La confluencia entre linaje y magia invita a pensar también en Cien años de soledad, aunque seguramente Solà habrá tenido más en cuenta las sagas de los islandeses (residió un tiempo en Reikiavik; también en Brighton y en Londres, ciudades en las que concibió sus novelas anteriores). Pero, más allá de referentes propios y ajenos, Et vaig donar ulls… es un retablo apocalíptico de espíritu medieval que vuelve a traslucir un profundo y contagioso amor por la narración oral, con esa sucesión de anécdotas e historias que se van engarzando sin descanso, y por la cultura, historia, sociedad y cocina catalanas, aderezado con una riqueza de vocabulario, un sentido del ritmo y una seguridad en la regurgitación de las fuentes que invitan a desmentir la edad de la autora. Quizá Solà tenga 33 años, pero la sabiduría de sus libros es centenaria.
Así comienza:
«Llegamos con las tripas llenas. Doloridas. El vientre negro, cargado de agua oscura y fría, y de rayos y truenos. Veníamos del mar, de otras montañas y de toda clase de sitios, y habíamos visto toda clase de cosas. Rascábamos la piedra de las cimas como la sal, para que no creciera ni la mala hierba. Elegíamos el color de las crestas y el de los campos, el brillo de los ríos y el de los ojos que miran al cielo. Cuando los animales nos vieron llegar se acurrucaron en lo más profundo de las madrigueras, unos encogieron el pescuezo y otros levantaron el hocico para captar el olor a tierra mojada que se acercaba. Lo cubrimos todo como una manta. Los robles y los bojes, los abedules y los abetos. Chsss. Y todos guardaron silencio porque éramos un techo severo que decidía sobre la tranquilidad y la felicidad de tener el espíritu seco.

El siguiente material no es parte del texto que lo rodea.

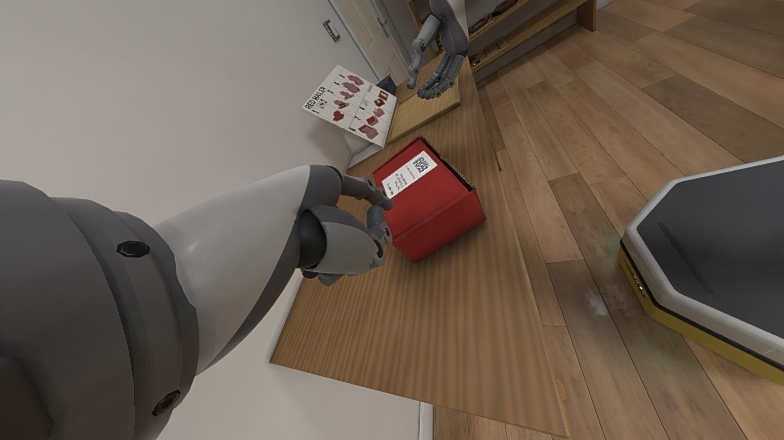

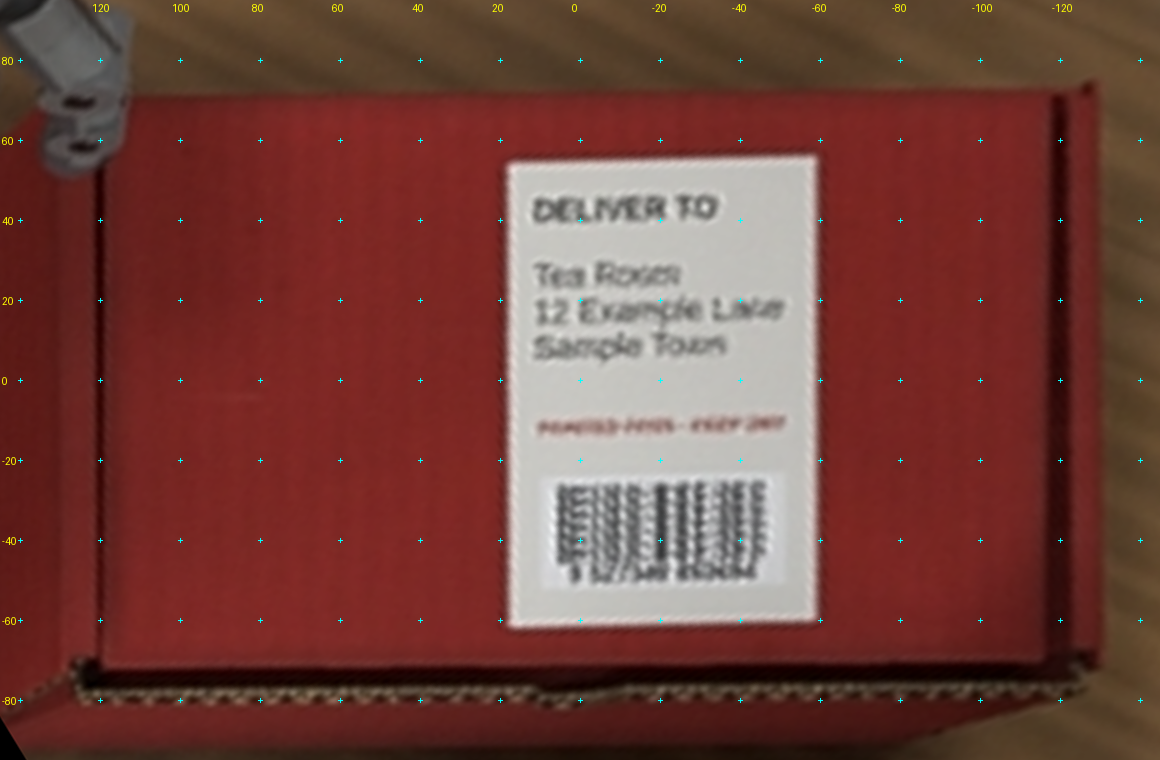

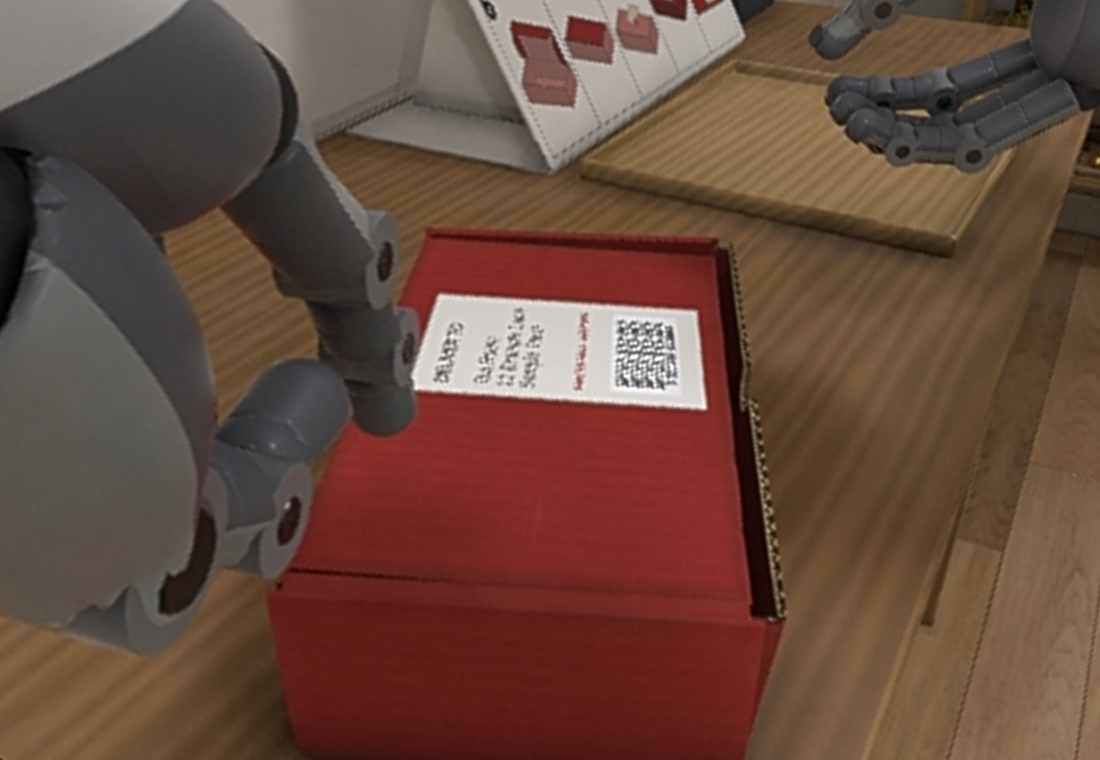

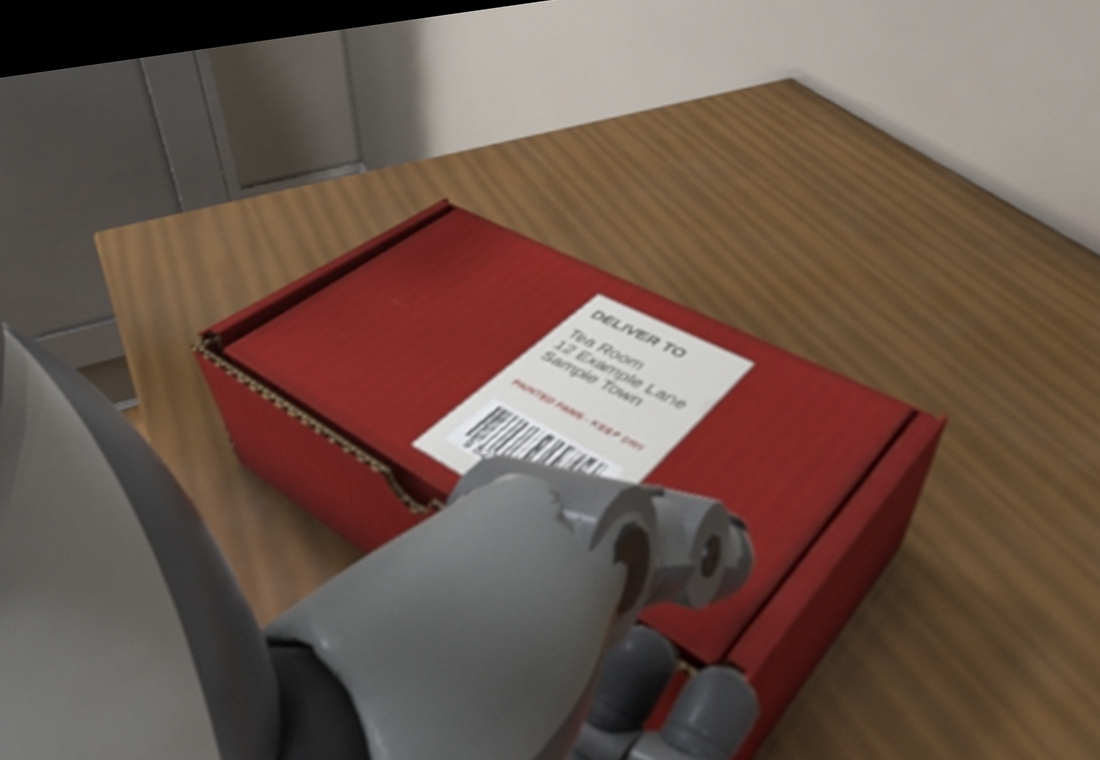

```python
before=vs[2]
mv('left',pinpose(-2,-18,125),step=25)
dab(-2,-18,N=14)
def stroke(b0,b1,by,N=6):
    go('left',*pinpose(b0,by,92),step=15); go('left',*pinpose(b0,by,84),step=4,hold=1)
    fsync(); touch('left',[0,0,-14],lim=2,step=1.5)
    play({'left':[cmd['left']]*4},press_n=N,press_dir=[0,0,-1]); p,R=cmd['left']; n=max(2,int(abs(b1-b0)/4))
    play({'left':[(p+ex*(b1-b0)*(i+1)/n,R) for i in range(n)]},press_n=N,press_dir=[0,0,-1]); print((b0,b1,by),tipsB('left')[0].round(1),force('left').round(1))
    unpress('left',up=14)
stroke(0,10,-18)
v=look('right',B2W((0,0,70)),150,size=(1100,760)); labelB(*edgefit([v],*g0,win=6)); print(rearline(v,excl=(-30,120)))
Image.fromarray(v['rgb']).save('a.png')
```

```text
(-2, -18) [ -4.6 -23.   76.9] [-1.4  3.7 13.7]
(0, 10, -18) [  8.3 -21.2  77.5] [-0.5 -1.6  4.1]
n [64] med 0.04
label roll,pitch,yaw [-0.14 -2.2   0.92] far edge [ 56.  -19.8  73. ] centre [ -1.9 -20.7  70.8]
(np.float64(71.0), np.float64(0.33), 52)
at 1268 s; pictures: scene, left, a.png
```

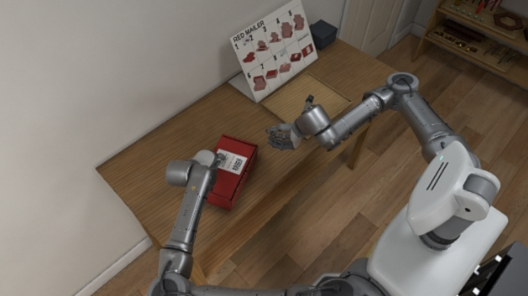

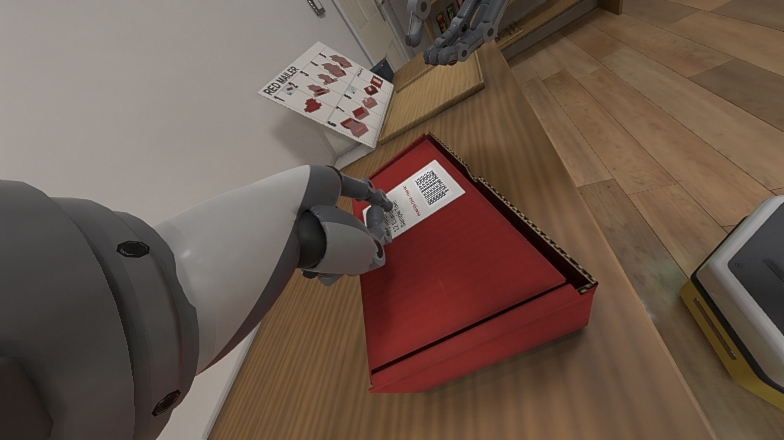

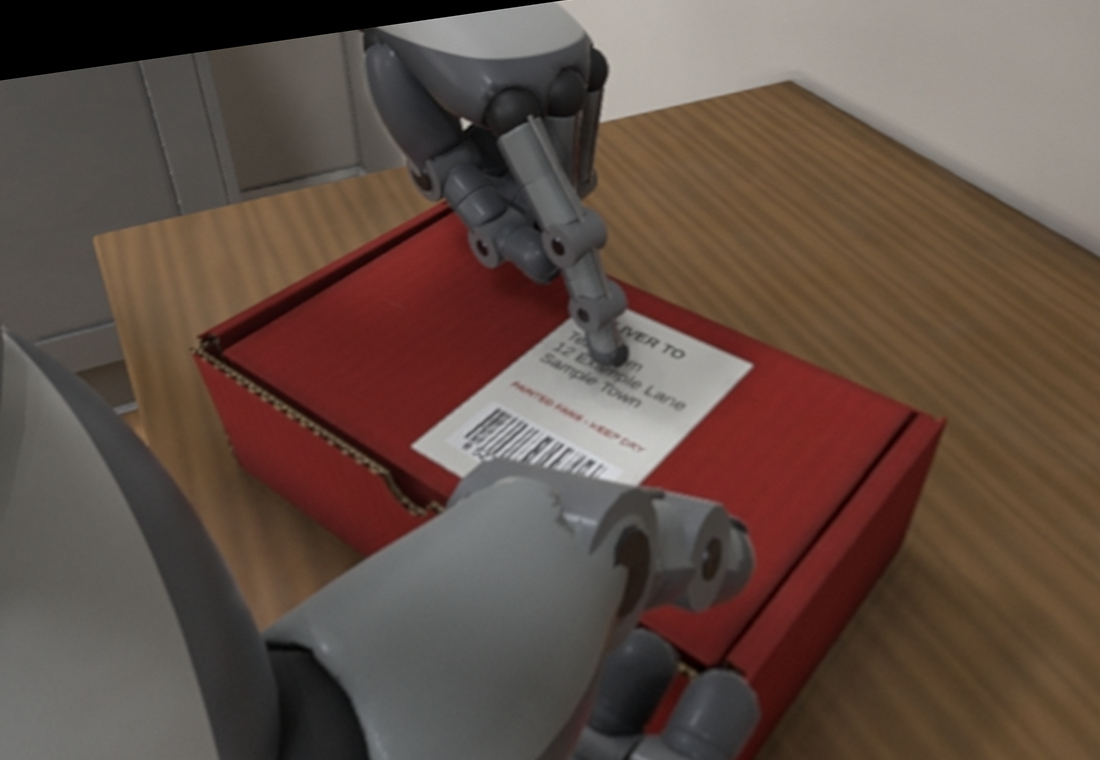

Después de llegar, después de la calma y de la presión, después de acorralar el aire suave contra el suelo, disparamos el primer rayo. ¡Bang! Qué alivio. Y los caracoles, enroscados en su solitaria casa, se estremecieron sin dioses ni oraciones, sabiendo que si no morían ahogados saldrían redimidos a respirar la humedad. Y entonces derramamos el agua a gotas inmensas, como monedas sobre la tierra, la hierba y las piedras, y el trueno estremecedor resonó en la cavidad torácica de todos los animales. Fue en ese momento cuando el hombre dijo cagüen diez. Lo dijo en voz alta porque cuando uno está solo no hace falta pensar en silencio. Cagüen diez, inútil, te ha pillado la tormenta. Y nosotras nos reímos, ju, ju, ju, ju, mientras le mojábamos la cabeza y nuestra agua se le colaba por el cuello de la camisa y le caía por el hombro y los lomos, y nuestras gotitas eran frías y le despertaban el mal humor».